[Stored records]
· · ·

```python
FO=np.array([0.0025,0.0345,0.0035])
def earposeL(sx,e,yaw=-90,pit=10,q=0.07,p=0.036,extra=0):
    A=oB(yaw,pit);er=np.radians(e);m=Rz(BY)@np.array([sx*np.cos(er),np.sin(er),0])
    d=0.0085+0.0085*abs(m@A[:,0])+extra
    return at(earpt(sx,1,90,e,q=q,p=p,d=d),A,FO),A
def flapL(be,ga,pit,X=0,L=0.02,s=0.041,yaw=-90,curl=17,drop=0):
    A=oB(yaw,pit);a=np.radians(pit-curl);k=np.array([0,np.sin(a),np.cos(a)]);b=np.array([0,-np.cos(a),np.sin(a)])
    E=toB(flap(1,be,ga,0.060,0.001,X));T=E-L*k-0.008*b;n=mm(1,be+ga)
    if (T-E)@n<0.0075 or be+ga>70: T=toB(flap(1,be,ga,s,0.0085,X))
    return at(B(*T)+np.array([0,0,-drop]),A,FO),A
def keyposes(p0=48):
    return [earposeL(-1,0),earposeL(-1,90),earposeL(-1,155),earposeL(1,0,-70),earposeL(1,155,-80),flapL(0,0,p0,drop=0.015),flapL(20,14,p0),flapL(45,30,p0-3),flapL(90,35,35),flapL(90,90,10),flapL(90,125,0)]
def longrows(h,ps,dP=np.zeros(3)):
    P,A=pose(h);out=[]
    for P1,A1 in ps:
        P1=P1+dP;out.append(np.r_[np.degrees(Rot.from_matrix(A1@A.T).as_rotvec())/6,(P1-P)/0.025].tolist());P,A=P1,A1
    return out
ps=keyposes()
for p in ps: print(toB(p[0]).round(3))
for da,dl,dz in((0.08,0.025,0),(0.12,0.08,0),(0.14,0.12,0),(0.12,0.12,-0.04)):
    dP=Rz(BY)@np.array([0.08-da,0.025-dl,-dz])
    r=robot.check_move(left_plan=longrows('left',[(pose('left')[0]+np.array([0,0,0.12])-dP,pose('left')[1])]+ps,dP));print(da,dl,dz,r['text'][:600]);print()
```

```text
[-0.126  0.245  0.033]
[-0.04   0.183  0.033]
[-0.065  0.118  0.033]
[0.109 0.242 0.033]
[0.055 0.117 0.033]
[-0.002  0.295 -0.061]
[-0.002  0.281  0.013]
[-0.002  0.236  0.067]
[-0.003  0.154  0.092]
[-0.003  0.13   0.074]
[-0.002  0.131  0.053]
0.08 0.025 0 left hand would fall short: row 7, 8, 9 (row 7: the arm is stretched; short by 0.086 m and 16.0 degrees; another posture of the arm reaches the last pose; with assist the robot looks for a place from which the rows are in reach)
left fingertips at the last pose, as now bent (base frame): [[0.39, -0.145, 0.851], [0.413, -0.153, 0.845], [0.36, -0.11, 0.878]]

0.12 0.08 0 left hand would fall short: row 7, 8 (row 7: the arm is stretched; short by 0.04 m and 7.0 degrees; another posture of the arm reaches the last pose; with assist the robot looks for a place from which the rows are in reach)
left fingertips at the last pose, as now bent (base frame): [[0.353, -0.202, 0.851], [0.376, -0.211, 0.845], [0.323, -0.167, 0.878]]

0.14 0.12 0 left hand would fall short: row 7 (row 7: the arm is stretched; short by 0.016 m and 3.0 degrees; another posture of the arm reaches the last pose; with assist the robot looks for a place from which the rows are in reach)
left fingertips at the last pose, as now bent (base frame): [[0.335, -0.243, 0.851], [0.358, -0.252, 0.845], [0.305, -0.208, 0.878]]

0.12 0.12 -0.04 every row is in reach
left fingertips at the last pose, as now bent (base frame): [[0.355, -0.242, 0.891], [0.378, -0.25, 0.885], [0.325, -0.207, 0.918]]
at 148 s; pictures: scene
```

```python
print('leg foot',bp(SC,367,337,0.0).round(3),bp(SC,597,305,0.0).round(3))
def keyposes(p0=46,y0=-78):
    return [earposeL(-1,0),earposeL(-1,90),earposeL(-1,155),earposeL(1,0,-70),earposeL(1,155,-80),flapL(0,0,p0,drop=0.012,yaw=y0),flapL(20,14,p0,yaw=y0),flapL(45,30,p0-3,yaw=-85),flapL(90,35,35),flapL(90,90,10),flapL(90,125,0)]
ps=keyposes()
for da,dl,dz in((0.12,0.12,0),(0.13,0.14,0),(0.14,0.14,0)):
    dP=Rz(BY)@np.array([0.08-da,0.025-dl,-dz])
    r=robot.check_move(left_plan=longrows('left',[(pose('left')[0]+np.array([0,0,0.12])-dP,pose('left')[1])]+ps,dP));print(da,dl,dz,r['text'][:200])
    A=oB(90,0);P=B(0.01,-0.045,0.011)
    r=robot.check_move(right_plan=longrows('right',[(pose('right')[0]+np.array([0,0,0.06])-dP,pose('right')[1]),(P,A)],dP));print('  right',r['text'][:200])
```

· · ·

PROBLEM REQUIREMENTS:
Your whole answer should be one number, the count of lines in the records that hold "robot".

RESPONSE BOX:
6